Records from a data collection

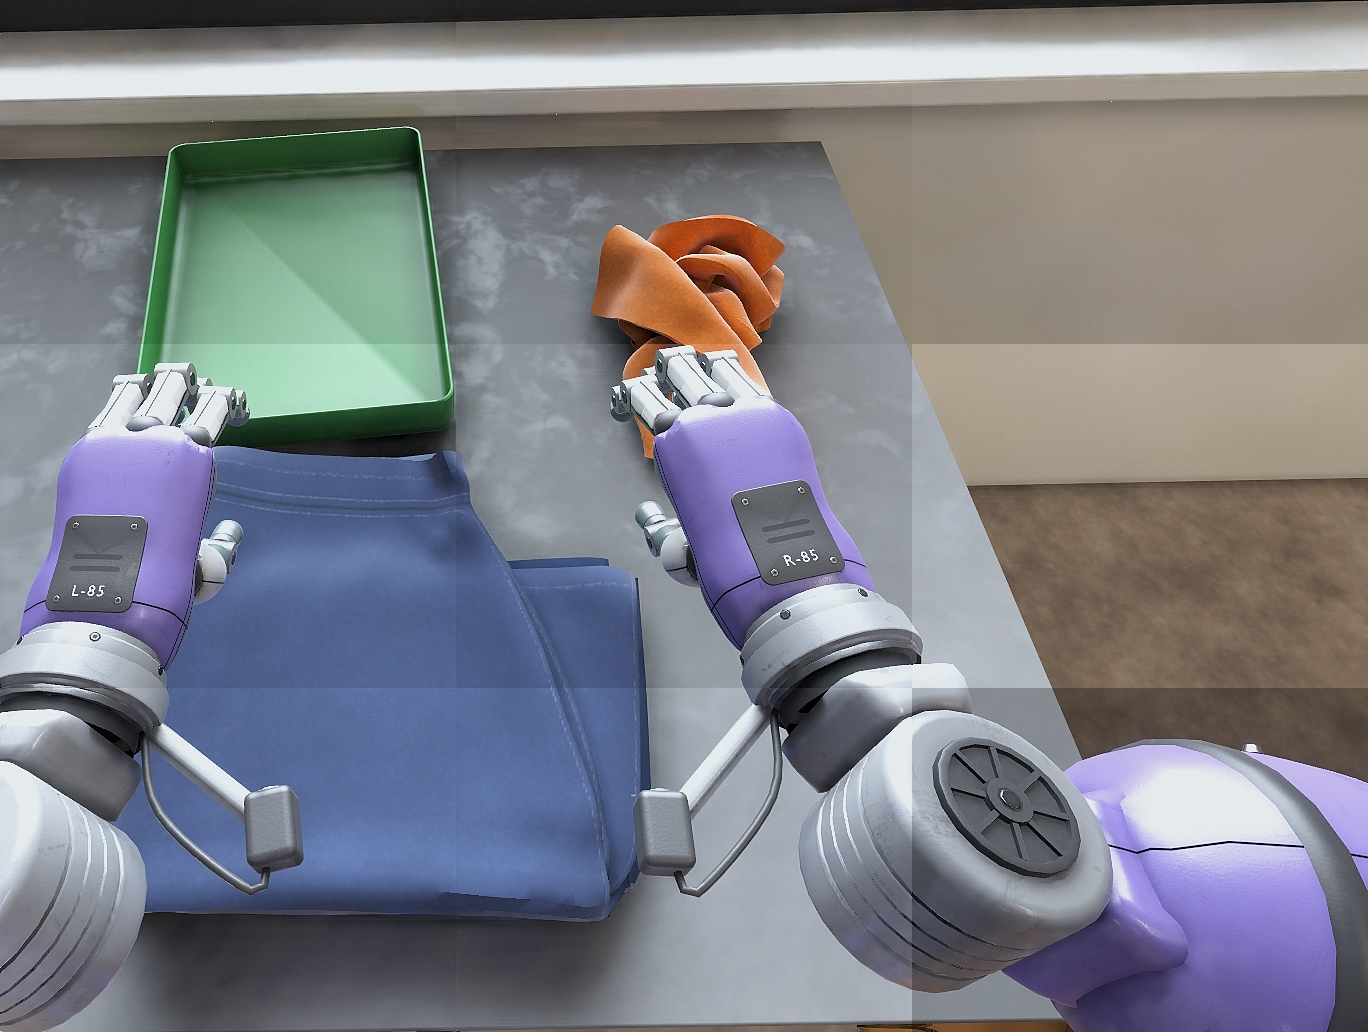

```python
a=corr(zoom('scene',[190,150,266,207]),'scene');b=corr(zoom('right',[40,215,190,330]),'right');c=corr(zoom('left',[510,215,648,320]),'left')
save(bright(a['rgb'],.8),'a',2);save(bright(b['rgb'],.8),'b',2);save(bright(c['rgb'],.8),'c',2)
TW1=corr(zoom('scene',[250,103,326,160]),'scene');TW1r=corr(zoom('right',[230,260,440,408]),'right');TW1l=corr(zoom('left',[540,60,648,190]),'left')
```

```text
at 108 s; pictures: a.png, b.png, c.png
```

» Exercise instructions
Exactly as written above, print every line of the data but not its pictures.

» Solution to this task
```python
a=corr(zoom('scene',[190,150,266,207]),'scene');b=corr(zoom('right',[40,215,190,330]),'right');c=corr(zoom('left',[510,215,648,320]),'left')
save(bright(a['rgb'],.8),'a',2);save(bright(b['rgb'],.8),'b',2);save(bright(c['rgb'],.8),'c',2)
TW1=corr(zoom('scene',[250,103,326,160]),'scene');TW1r=corr(zoom('right',[230,260,440,408]),'right');TW1l=corr(zoom('left',[540,60,648,190]),'left')
```

```text
at 108 s; pictures: a.png, b.png, c.png
```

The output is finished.